Hesai Continues to Lead the Global Lidar Market
ET25 is extremely thin while maintaining its high performance. It is another breakthrough for Hesai, following the fully solid-state lidar FT120 designed for ADAS series production vehicles.
In 2022, Hesai's annual revenue and delivery volume exceeded the combined sum of the eight lidar companies listed on the US stock market (4). Hesai’s AT128 has already won over several million units of expected volume from 11 leading OEMs and tech companies including Li Auto, Jidu, HiPhi, Lotus, Changan, and SAIC. Beginning mass production and delivery in July 2022, AT128 has empowered Li L9, L8 Max, L7 Max, Hiphi Z, Lotus Eletre, and various other car models.
Hesai will continue to empower smart cars with high-performance and reliable lidar products, bringing a safer and more intelligent driving experience.

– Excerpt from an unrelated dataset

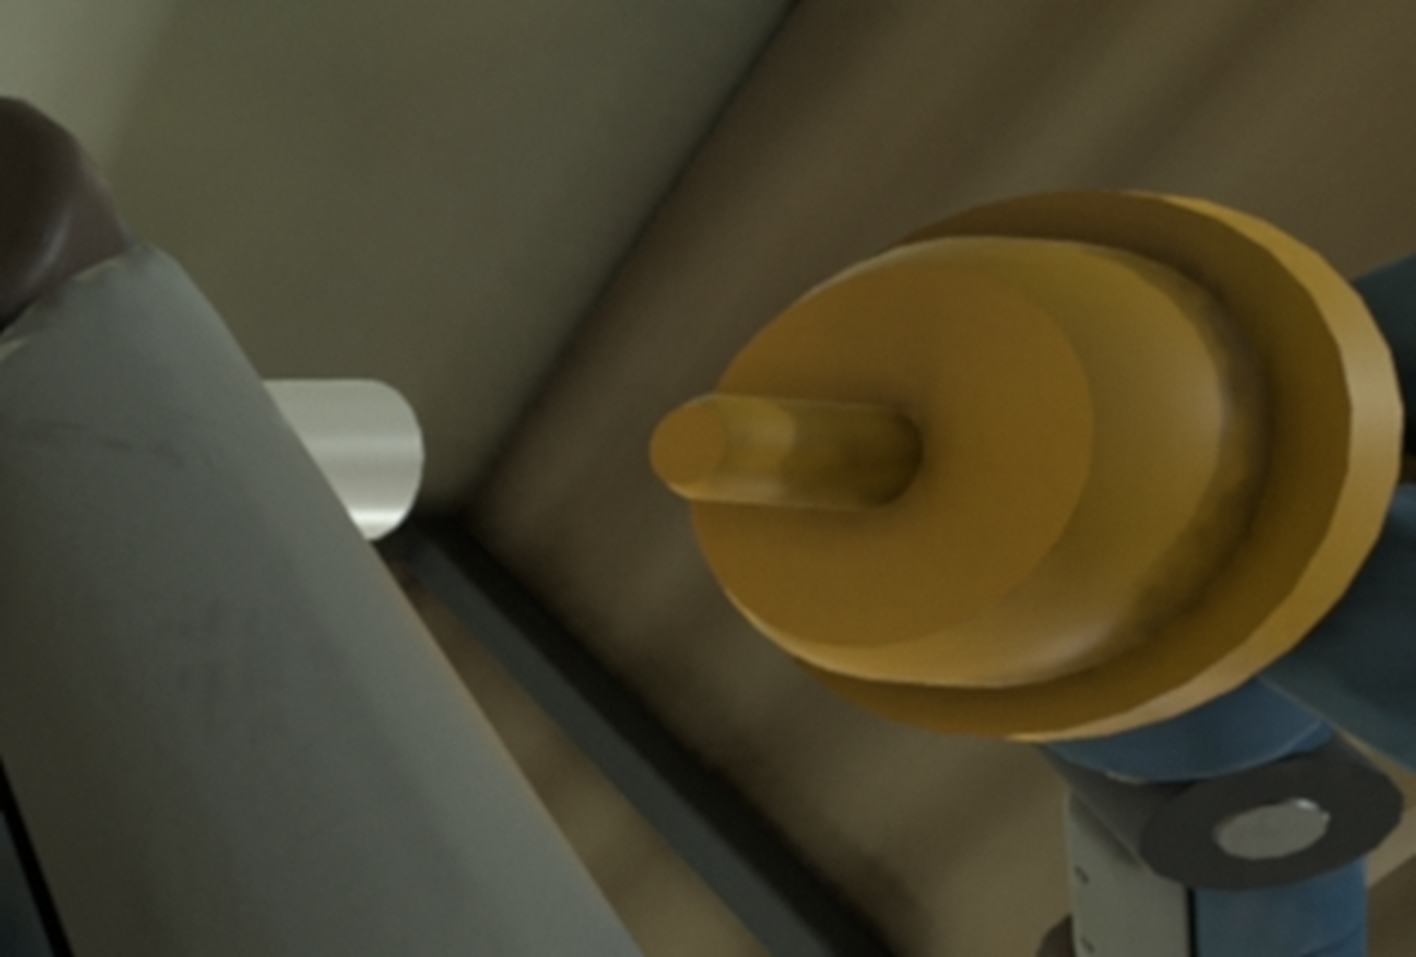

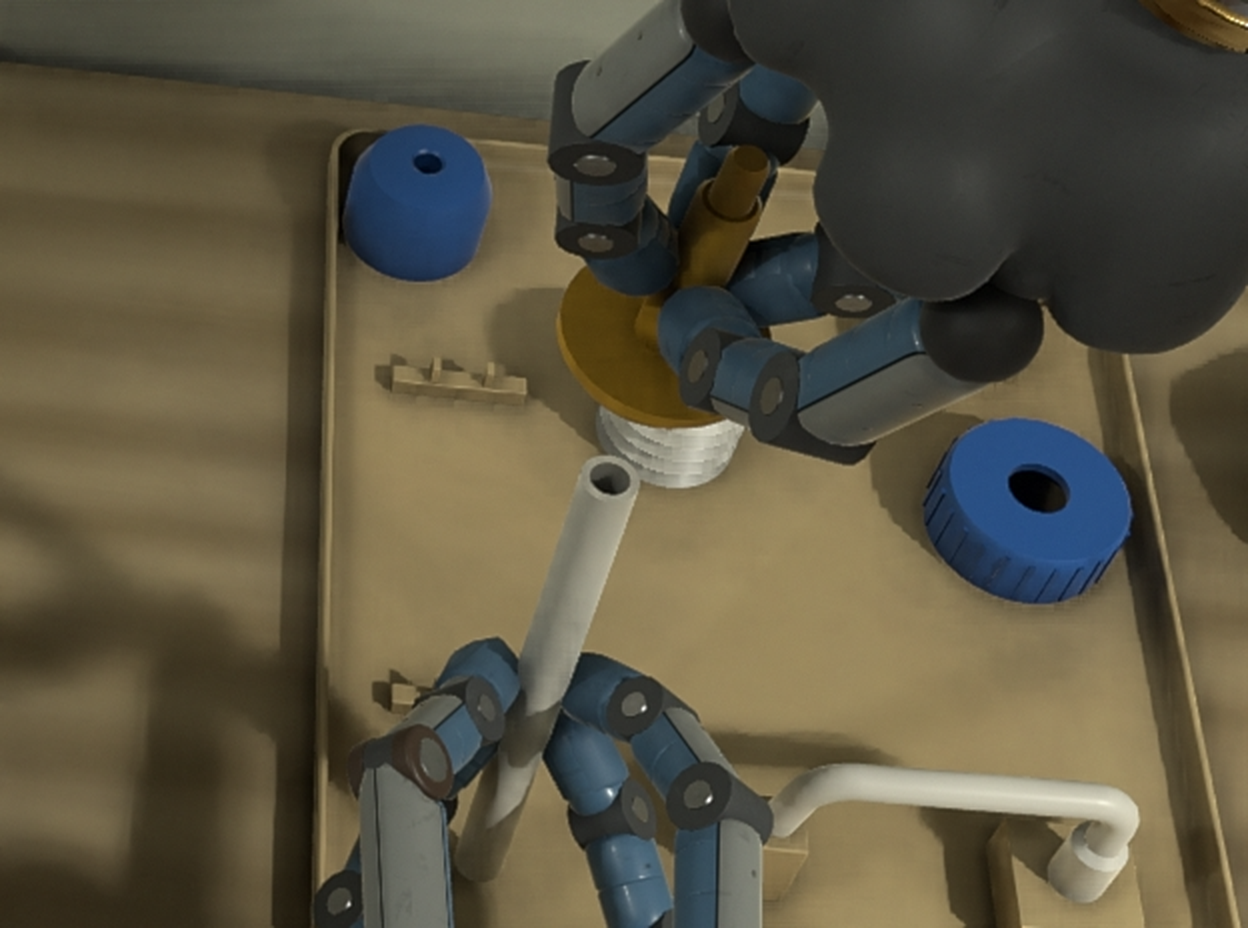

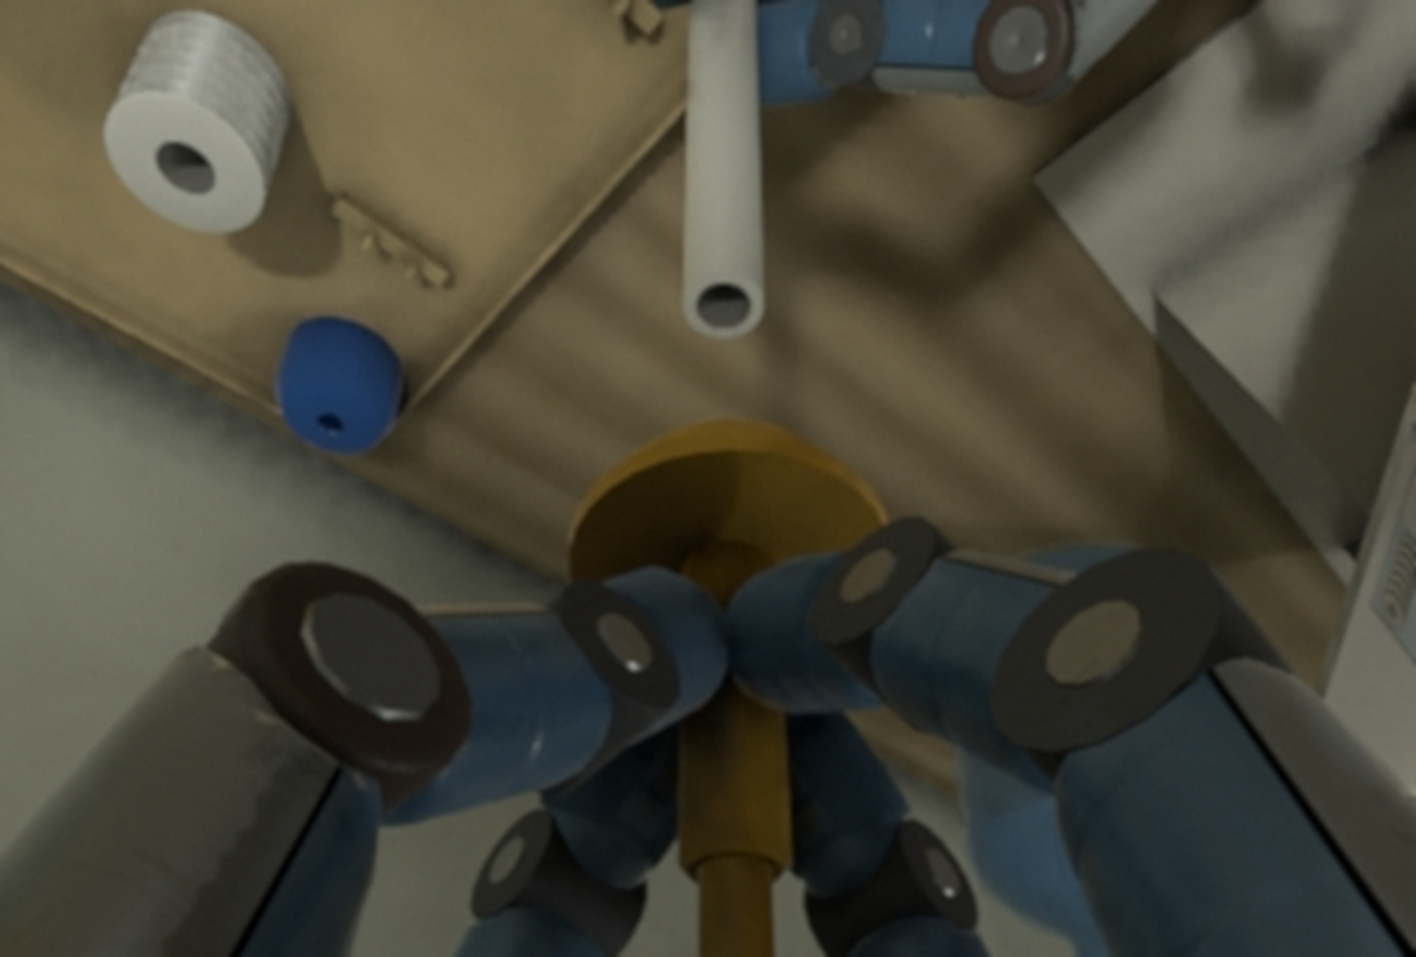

(1) When using a customized windshield with a transmittance of more than 85% and taking the value in the middle area of the FOV. The parameters of the mass-produced version may change, making it customizable as needed.
(2) The noise value in the cabin of a luxury brand passenger electric vehicle is generally 40 - 50 dB(A).
(3) Every increase of 10 dB(A) (decibels) is equal to a 10-fold increase in sound intensity. A 20 dB(A) increase raises the sound intensity by 100 times, a 30 dB(A) increase raises the sound intensity by 1000 times, and so on. The dB(A) representation is shown in the figure. The values are sourced from internal test results and are for reference only.
(4) The point clouds are from sample product and does not represent the SOP version's point cloud quality.
(5) Data collected from public financial reports: eight U.S. publicly listed peers are Velodyne, Ouster, Luminar, Cepton, Innoviz, Aeva, Quanergy, Aeye. On Nov.8th 2022, Quanergy confirmed delisting. On Feb.10th 2023, Ouster and Velodyne completed merger.